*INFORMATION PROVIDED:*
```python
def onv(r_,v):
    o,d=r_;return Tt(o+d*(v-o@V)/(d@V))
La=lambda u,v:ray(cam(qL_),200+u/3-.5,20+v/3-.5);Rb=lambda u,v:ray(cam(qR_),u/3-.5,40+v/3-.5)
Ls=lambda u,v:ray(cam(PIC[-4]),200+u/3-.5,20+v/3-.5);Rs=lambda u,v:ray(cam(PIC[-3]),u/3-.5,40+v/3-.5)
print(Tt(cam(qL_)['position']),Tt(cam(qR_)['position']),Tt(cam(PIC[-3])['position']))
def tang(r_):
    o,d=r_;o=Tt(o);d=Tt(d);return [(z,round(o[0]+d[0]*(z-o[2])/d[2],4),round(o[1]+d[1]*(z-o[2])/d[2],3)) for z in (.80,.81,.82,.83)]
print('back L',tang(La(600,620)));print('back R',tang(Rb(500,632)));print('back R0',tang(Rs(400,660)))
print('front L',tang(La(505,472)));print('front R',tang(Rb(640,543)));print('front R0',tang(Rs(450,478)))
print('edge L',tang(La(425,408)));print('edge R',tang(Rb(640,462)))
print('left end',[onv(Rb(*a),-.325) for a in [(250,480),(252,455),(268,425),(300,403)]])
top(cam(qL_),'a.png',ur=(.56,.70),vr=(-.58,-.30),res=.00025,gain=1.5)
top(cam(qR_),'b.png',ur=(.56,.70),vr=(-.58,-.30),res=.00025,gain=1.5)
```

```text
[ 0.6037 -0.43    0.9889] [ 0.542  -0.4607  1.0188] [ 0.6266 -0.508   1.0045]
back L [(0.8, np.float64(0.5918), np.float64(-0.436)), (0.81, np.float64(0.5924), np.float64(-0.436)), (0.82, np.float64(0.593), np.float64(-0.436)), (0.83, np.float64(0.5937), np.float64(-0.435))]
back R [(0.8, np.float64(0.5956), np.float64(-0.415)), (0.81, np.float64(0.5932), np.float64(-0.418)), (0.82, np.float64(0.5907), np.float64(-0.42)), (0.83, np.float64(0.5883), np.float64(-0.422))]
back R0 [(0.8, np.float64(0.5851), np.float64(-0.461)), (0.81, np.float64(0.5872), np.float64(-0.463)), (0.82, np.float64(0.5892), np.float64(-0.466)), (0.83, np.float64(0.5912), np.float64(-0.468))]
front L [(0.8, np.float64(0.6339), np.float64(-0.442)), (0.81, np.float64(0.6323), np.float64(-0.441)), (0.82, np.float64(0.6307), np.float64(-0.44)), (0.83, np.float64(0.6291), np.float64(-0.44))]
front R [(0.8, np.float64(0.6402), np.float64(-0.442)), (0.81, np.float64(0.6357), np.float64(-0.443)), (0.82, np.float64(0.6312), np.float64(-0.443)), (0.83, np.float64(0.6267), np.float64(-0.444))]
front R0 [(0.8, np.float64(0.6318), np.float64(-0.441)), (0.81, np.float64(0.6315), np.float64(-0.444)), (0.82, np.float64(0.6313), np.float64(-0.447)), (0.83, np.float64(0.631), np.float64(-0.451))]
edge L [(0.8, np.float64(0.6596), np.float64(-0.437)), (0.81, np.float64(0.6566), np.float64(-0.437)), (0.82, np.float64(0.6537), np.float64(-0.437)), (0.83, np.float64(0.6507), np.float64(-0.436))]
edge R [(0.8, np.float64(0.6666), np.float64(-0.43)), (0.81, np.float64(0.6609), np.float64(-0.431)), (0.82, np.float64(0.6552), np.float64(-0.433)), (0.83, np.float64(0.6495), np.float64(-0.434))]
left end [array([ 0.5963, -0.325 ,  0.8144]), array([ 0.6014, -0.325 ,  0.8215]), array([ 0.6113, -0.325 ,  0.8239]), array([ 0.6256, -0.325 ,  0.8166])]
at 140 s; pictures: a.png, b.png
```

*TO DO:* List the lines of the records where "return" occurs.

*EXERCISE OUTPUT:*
    o,d=r_;return Tt(o+d*(v-o@V)/(d@V))
    o,d=r_;o=Tt(o);d=Tt(d);return [(z,round(o[0]+d[0]*(z-o[2])/d[2],4),round(o[1]+d[1]*(z-o[2])/d[2],3)) for z in (.80,.81,.82,.83)]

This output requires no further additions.